Algo en su tono insinuaba una tensión subyacente, dejando a la persona en el otro extremo con una sensación de inquietud.
—¿Encontraste a Dave?
—La voz de Rafael llevaba un filo claro de irritación al hablar desde el otro extremo de la línea.
—Hmm —Luke miró a Dave, que estaba frente a él con las manos casualmente metidas en los bolsillos, exudando una calma y somnolencia—.
Lo llevaré a mi lugar por ahora —Con eso, Luke se dirigió directamente al ascensor sin esperar a Dave.
Dave sabía que Luke esperaba una explicación de lo ocurrido en el lugar de Hera mientras todos estaban en sus propios hogares, pero Luke tenía la intención de asegurarse de que Dave no escapara antes de tener la oportunidad de interrogarlo.

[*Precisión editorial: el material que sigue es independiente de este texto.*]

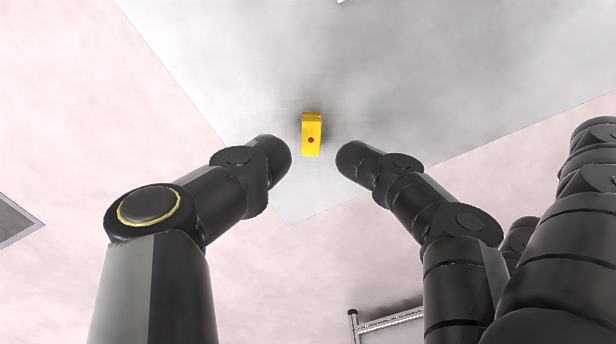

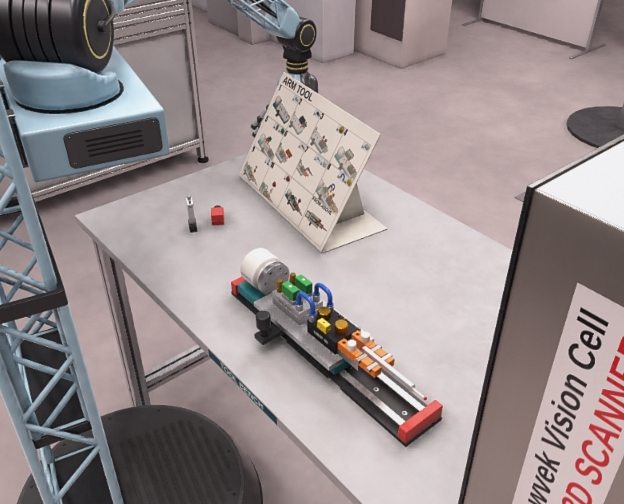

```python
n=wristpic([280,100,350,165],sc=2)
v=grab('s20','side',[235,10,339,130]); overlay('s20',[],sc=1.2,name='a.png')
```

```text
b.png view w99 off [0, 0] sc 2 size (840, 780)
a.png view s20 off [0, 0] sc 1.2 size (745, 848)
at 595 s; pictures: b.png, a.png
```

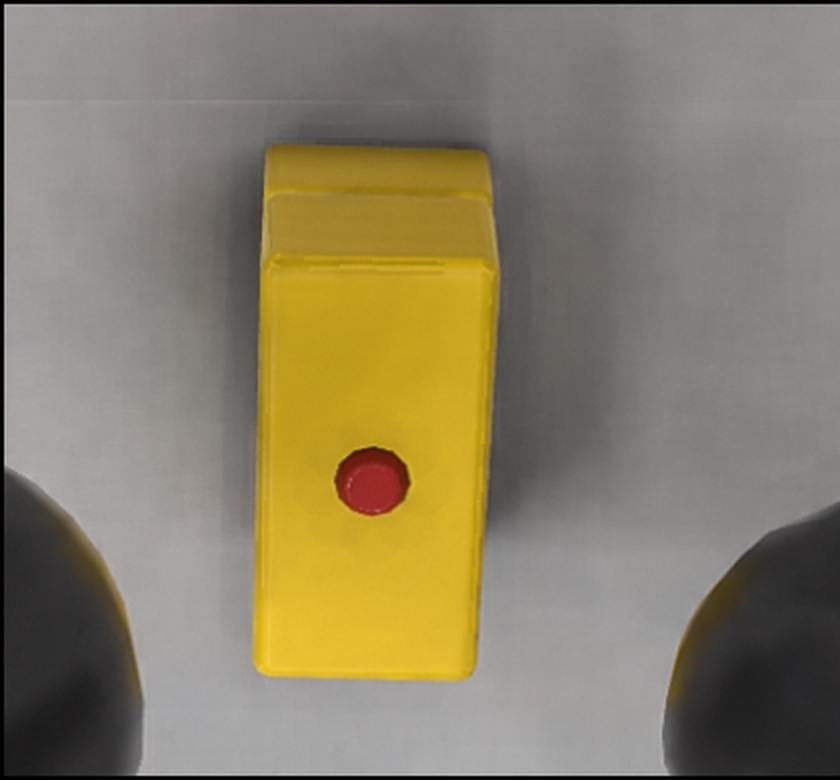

Dave solo tenía cinco minutos para idear su plan de escape antes de que Luke entrara en modo de interrogatorio total o quizá un plan sobre cómo explicar las cosas.

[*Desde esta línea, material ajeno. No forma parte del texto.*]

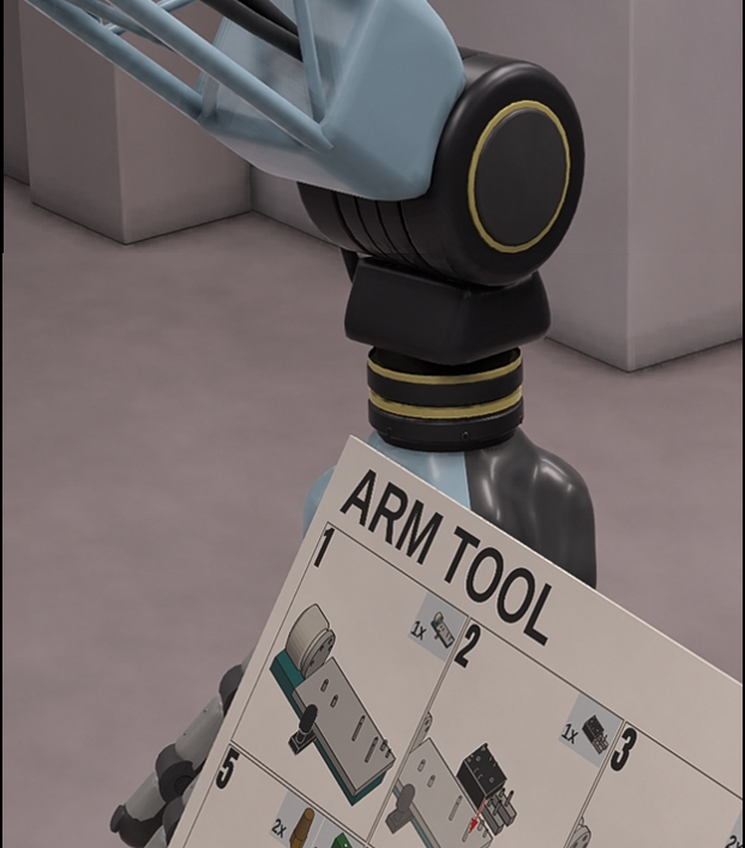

Como se esperaba, en cinco minutos, llegaron al apartamento de Luke, situado convenientemente solo dos pisos debajo del de Hera.
Tan pronto como la puerta se cerró detrás de ellos, Luke se dirigió directamente al sofá, con los brazos cruzados sobre el pecho, una pierna cruzada sobre la otra, su expresión seria y expectante.
Estaba claro que esperaba que Dave comenzara a explicar si algo había sucedido mientras todos estaban fuera.
Dave caminó con calma hacia él, con las manos todavía metidas en los bolsillos.
Pero en lugar de lanzarse a una explicación, se pasó al modo de agraviado total, adoptando un comportamiento lastimoso como el de un niño descuidado.
—¡Ustedes son demasiado!
—exclamó, con un tono animado, como un niño haciendo una pataleta—.
¡Sabían que estaba borracho y como mis mejores amigos, esperaba que al menos me enviaran a casa!
Pero cuando me desperté, no solo estaba en un lugar desconocido, sino que ni siquiera podía encontrarlos a ustedes!
No tienen idea de lo sorprendido que estaba en ese momento.